Николай Сухов - Донская повесть. Наташина жалость [Повести]
Искренне жалея о смерти своего друга Рябинина, Арчаков вместе с тем был как бы даже несколько обрадован таким событием, хотя еще и не отдавал себе в этом ясного отчета. Трудно сказать, какие были на это причины. Чужая душа, говорят, потемки. Правда, теперь перед ним открывались новые возможности в его служебном продвижении, к чему он так рьяно стремился. Ведь офицеров в станице не так-то уж много. А он, как известно, был ближе всех к Рябинину. И станичные верхи об этом знают. Этим, может быть, объясняется и то, что он проявил очень большое равнодушие к розыскам преступников и, в частности, к обвинению Фонтокина, чем и навлек на себя тайное подозрение следователя.
Варвара с трудом преодолела головокружение, приподнялась на кровати и утомленными глазами заглянула в окно. По веткам груши скакали длиннохвостые сороки, чачакали, отбивая друг у друга червяков, бабочек. По стволу, сливаясь с корой, к ним затаенно ползла кошка. Она выставляла поочередно лапки, продвигала по ним голову, вытягивая пеструю шею и подбирая хвост. Подкравшись ближе, поднырнула под ветку и притаилась. Сороки нагло и вызывающе прыгали через нее, задевали крючкастыми когтями. Кошка не шевелила ни одним членом: видно, испугалась своей дерзости — напасть на таких разбойников.
— Ну и черт с вами, важность какая! — пробурчал Арчаков.
Варвара, скомкав локтем подушку, повернулась. Арчаков пятерней будоражил свои гривастые волосы, засунутой в карман левой рукой нервно шевелил. Варвара тайком следила за ним.

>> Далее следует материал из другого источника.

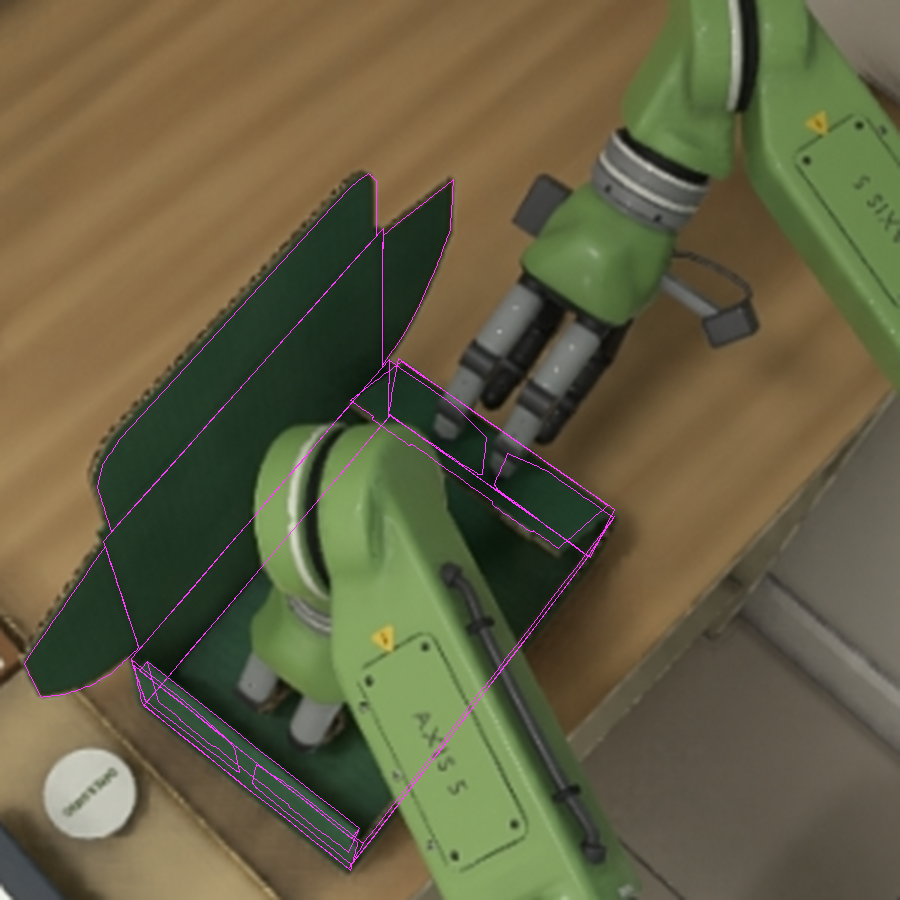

«Как все меняется в жизни, — думала она, глядя на его знакомую манеру сердиться, — хоть и не родные, а ведь вместе росли, вместе когда-то бегали по бугру за опенками (она, бывало, таскает непосильную бадью, а он, подобрав брючишки, прыгает через ярки), вместе ездили на коляске по бахчам, купались в илистой речушке, били лягушек… Теперь же — а после похорон отца особенно — как чужие, хотя и под одной крышей».
Почти никогда и ни о чем они не говорят друг с другом, разве только по хозяйству о чем-нибудь. Ни о каких новостях Варвара не спрашивает у него, и сам он ни о чем не рассказывает. Арчаков догадывался, что давнишняя дружба у Варвары с Филиппом сохранилась и до сего времени. Но это его как бы нисколько не касалось, и он не вмешивался в это дело. Только теперь про Филиппа и его друзей при ней он никогда не говорил: то ли не хотел обижать ее, то ли опасался, чтоб она не навредила.
С приходом карательного отряда хутор был объявлен на военном положении. Окончательно оформилась особая сотня под командой Арчакова. В нее вошли почти все «румыны» и небольшая часть фронтовиков. Бородачи оказались самыми ярыми служаками. Фронтовики относились ко всему недоверчиво, с ухмылкой, но не пойти в сотню не решились: боялись быть заподозренными в измене казачеству. А выгод от этого очень мало, если карательный отряд стоит в хуторе. Особенно смешило фронтовиков вооружение: на десять казаков приходилась одна винтовка, у остальных были длинные-предлинные пики, изготовления Якова Коваля. Но «румыны» и слушать не хотели, что так воевать нельзя. «Пуля — дура, штык — молодец», — говорили они, вспоминая суворовское изречение.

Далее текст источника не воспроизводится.